6th JUNE 1944

'Sword Beach Cemetery', Hermanville, 2004


  In many ways Sword Beach was the key to success in the Normandy landings. It was the nearest beach to Caen , the capital of the area and the prize that would need to be taken to allow a breakout. The plan was to land the 3rd Infantry Division (‘Monty’s Ironsides’), who would then link up with 6th Airborne Division on the Eastern Flank. The 3rd Division would be assisted in the landings by Lord Lovat’s 1st Special Service Brigade, which also included French commandos. Their opposition would be units from the German 716th Division, with 21st Panzer Division located in the Caen area – a possible major threat if tanks arrived to block the invasion.

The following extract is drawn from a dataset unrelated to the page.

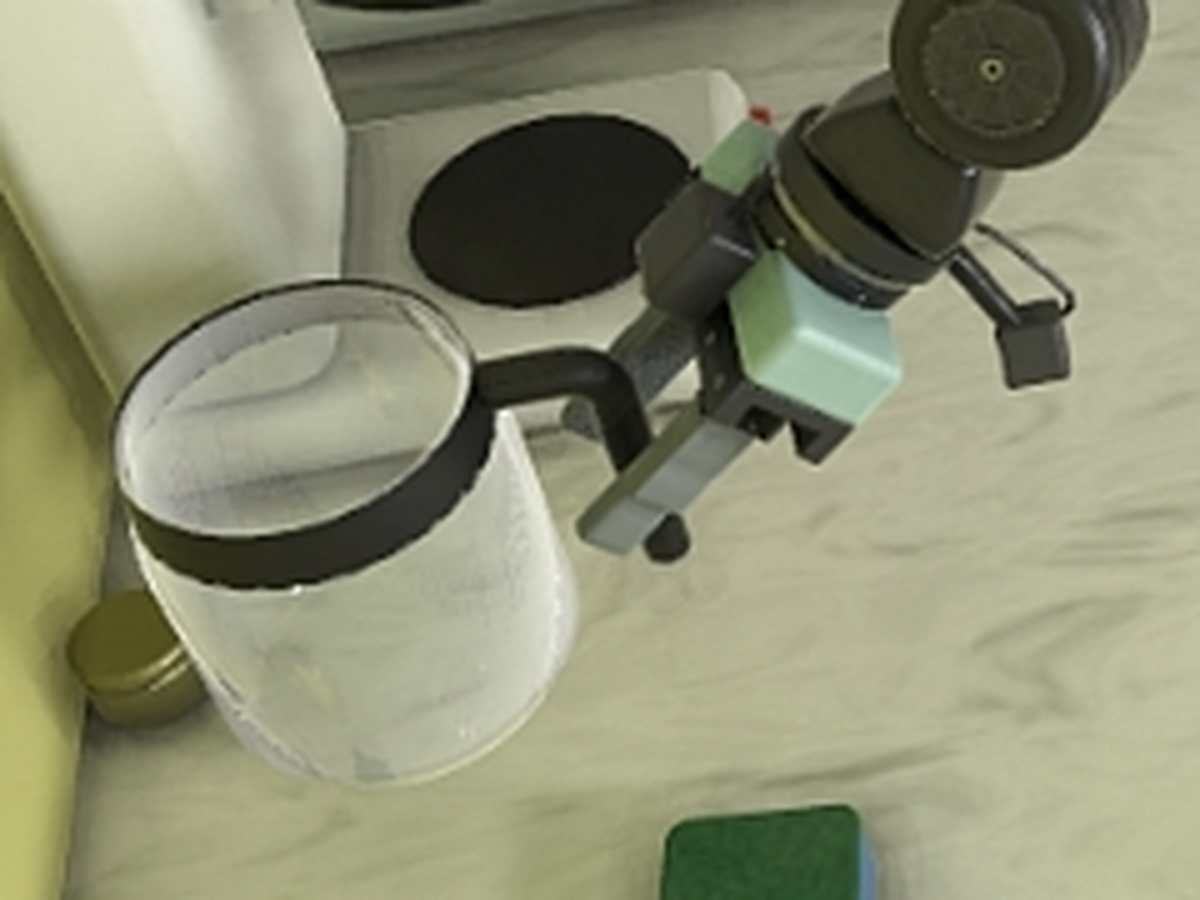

   The landings on Sword began at 7.25am, with the infantry of 3rd Division coming under heavy fire as they hit the beach. However, many Sherman DD tanks had landed successfully and were able to lay down fire support. The commandos were doing well, but encountering stiff resistance as they battled through the streets and bunkers at Ouistrehem. Units pushed gradually inland and neutralised the defences beyond the beach at Morris and Hillman bunker complexes. Meanwhile 1st Special Service Brigade linked up with 6th Airborne at Pegasus Bridge , and by late afternoon infantry and tanks from 3rd Division had also moved to Caen canal.

   A counter-attack from 21st Division comes in the late afternoon, when a Kampfgruppe (Battlegroup) advances on the Perriers Ridge. Although some units gain sight of the sea, the attack is driven back with heavy losses in tanks, equipment and men. The Germans withdraw to the high ground north of Caen , and the landings at Sword Beach are now secure. But Caen had not been taken – and wouldn’t be for some time to come.


   There has been much development along Sword Beach, but it is still possible to find traces of the D Day landings and German defences. The Hermanville War Cemetery, once called 'Sword Beach Cemetery' contains the graves of many 3rd Division men who fell here. Good museums also abound, such as the Museum of the Atlantic Wall at Ousitrehem. There are also many memorials to the units that landed, and inland is the impressive Hillman Bunker complex.